Canada’s annual inflation rate cooled to 2.2% in October, helped by lower gasoline prices, easing food costs, and a slowdown in mortgage interest charges, according to data released by Statistics Canada on Monday. Analysts had expected a slightly larger decline to 2.1%. Excluding the impact of the government’s removal of the carbon levy on gasoline, annual CPI still rose 2.7%, down from 2.9% in September.
A sharper monthly decline in gasoline prices drove much of the easing, with fuel costs falling 9.4% year over year in October compared to a 4.1% drop in September. Food inflation also decelerated, rising 3.4% annually after climbing 4.0% the previous month, although grocery prices have now outpaced overall inflation for nine straight months. Mortgage interest costs rose 2.9% annually — their first time below 3% in more than three years — while rent inflation accelerated above 5%.
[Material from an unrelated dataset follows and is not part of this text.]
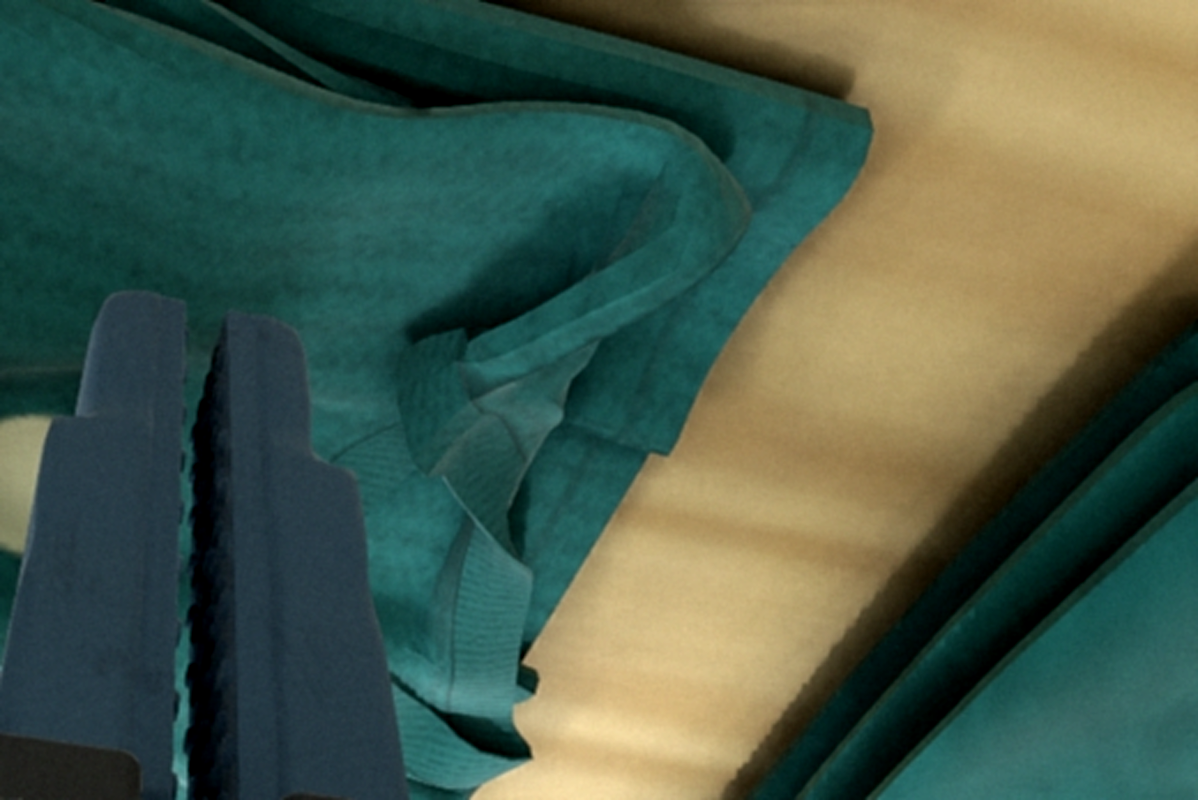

Core inflation measures also showed signs of cooling. CPI-median eased to 2.9% from a revised 3.1% in September, while CPI-trim edged down to 3.0%. The inflation slowdown is expected to reinforce the Bank of Canada’s decision to pause rate cuts, keeping its policy rate at 2.25% next month. Following the data release, the Canadian dollar slipped slightly to 1.4030 against the U.S. dollar, and two-year government bond yields dipped 1.4 basis points to 2.437%.